Calculating Axle Force and Rotational Inertia of a Wheel with a Horizontal Spoke

[lehel]

Homework Statement

a wheel (hoop) of 10lbs has one 10lb spoke which is horizontal and rests on the ground (held). it is connected to an axle. the radius of the wheel (length of spoke) is 1ft. when the wheel is let go, what is the force of the axle on the wheel?

(the problem also asked for the rotational inertia at the axle).

the answer given is 18lbs.

Homework Equations

Rotational Inertia at Axle = 1/3(10/32 slugs)(1ft)^2 + (10/32 slugs)(1ft)^2

Sum of horizontal forces = m(a-radial) = Tension of spoke

torque at axle = RI * alpha = radius * spoke-weight

The Attempt at a Solution

RI = 0.417slug*ft^2

i set up an fbd of the wheel.

torque at axle = (0.417slug*ft^2)(alpha) = (1ft)(5lbs) (i assume that the weight of the spoke is equally distributed between the attachment on the wheel and the axle)

i then get rotational accelerate (alpha) = 12 rad/s^2

for the horizontal force, i have (20/32 slugs)(a-radial) = Tension

vertical forces, I have (20/32slugs)(a-tangential) = vertical-Axle-force - 5lbs

a-tangential = radius*alpha = 12ft/s^2

vertical-axle-force = 12.5 lbs.

thats as far as i got...

dunno how to get the 18lbs (upward) which is the answer

substituting

 

[lehel]

actually, i think i realized that solving the problem involves just the free body diagram of the spoke.

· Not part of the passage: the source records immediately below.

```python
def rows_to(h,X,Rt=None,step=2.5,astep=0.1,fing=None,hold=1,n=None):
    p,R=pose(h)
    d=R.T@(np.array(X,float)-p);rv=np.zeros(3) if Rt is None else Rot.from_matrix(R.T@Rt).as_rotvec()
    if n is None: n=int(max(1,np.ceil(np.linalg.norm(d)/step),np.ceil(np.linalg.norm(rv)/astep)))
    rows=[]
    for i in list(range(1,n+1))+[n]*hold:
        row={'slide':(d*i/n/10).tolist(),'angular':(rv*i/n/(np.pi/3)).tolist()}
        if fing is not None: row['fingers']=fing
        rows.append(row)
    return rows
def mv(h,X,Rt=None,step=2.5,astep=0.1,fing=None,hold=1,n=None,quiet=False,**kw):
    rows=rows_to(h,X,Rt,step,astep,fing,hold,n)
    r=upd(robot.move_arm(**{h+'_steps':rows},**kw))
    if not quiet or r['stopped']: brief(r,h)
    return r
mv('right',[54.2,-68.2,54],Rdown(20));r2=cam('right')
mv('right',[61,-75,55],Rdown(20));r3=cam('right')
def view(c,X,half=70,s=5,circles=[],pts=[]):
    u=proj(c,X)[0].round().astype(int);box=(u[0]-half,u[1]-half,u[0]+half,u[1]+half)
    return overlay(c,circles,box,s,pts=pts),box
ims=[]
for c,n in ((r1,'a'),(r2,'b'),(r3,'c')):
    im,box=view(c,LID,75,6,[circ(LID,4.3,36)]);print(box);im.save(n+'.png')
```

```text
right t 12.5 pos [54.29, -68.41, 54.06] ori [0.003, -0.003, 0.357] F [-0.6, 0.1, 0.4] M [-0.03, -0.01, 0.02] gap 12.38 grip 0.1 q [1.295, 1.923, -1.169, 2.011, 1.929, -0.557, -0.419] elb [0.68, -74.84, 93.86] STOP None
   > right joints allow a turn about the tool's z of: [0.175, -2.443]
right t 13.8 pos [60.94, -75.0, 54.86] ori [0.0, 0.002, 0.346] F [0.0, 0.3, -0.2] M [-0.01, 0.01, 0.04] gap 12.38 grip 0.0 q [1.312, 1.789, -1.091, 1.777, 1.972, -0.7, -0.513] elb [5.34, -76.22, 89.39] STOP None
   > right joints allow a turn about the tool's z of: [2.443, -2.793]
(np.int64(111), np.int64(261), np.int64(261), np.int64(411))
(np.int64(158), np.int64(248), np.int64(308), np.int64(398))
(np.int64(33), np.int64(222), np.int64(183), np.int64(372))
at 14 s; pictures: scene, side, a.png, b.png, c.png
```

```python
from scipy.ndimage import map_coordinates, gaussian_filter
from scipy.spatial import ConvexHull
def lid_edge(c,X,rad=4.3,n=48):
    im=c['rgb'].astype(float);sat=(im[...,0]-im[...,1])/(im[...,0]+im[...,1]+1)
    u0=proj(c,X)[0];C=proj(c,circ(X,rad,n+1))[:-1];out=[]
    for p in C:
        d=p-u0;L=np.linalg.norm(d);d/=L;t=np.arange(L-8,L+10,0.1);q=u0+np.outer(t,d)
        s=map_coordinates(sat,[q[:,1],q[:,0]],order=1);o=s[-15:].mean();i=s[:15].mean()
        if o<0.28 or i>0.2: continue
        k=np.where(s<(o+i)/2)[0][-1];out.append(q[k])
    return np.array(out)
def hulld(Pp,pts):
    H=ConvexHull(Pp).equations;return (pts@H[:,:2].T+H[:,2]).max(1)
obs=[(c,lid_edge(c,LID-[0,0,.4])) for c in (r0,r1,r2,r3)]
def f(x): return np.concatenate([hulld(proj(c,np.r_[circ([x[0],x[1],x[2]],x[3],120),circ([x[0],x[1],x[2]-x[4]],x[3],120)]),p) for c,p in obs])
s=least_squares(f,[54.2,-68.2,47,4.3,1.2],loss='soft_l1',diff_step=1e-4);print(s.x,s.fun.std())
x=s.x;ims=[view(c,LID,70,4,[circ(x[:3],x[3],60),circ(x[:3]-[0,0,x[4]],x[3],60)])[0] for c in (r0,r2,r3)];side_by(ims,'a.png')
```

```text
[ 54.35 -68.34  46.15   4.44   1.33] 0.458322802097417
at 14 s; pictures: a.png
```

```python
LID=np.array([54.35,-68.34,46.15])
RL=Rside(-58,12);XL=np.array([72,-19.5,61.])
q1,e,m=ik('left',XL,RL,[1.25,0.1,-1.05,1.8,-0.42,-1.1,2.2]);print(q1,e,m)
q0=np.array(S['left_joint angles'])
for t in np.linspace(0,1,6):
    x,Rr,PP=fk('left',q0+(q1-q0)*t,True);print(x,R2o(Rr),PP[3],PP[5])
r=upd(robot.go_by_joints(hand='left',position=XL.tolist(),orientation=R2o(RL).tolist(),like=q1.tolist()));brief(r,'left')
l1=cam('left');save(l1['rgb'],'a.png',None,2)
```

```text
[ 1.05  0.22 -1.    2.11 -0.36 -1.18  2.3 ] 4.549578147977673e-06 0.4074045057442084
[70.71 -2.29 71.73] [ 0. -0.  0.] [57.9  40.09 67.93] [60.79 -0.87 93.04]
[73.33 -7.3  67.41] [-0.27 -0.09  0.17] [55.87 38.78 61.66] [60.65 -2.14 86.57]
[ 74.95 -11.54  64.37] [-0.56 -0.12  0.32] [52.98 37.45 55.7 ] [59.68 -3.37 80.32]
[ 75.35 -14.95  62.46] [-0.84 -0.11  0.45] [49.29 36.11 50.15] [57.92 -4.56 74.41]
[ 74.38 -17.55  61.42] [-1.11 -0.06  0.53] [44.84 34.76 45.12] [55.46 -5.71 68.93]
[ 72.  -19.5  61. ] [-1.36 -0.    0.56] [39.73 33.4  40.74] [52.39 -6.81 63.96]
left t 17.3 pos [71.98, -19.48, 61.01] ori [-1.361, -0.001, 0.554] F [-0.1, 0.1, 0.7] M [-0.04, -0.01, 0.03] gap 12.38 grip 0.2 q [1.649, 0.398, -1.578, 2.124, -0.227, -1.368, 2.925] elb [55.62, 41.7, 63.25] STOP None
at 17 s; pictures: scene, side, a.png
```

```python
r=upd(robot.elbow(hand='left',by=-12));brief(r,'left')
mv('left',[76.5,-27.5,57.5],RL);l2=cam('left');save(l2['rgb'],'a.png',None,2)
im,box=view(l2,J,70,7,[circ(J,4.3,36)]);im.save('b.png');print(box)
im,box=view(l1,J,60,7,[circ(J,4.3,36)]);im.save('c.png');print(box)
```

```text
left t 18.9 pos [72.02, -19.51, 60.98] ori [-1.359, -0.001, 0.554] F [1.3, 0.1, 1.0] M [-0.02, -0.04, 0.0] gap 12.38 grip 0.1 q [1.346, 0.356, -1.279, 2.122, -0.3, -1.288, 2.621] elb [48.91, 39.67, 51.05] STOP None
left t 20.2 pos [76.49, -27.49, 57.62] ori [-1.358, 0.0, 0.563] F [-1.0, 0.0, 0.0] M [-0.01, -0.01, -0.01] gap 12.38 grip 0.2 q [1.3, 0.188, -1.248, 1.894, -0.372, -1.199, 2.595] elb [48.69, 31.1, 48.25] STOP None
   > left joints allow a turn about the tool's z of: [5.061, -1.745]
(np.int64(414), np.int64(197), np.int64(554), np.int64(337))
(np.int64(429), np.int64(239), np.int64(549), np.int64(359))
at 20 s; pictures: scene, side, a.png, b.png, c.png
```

the axle applies a force with unknown vertical component V and horizontal H

the net force on the vertical for the spoke becomes something like:

(10/32 slugs)(a-cm) = 10lb - V

where a-cm is the acceleration at the center of mass

horizontally:

by already knowing alpha, i can solve for a-cm:

a-cm = (1/2ft)alpha

plugging in, i get a-cm = 6 ft/s^26(10/32) lb = 10lb - V

V = 8lb which is the wrong answer :(

 

[Moetasim]

the values in the equation for rotational inertia at the axle, we get:

Rotational Inertia at Axle = 1/3(10/32 slugs)(1ft)^2 + (10/32 slugs)(1ft)^2

= 0.417 slug*ft^2

Now, using the equation for torque at the axle, we get:

Torque at axle = RI * alpha = (0.417 slug*ft^2)*12 rad/s^2 = 5 lbs*ft

Since the weight of the spoke is equally distributed between the attachment on the wheel and the axle, the vertical forces must balance out. This means that the vertical axle force must be equal to the weight of the wheel (10 lbs) plus the weight of the spoke (10 lbs), which is 20 lbs.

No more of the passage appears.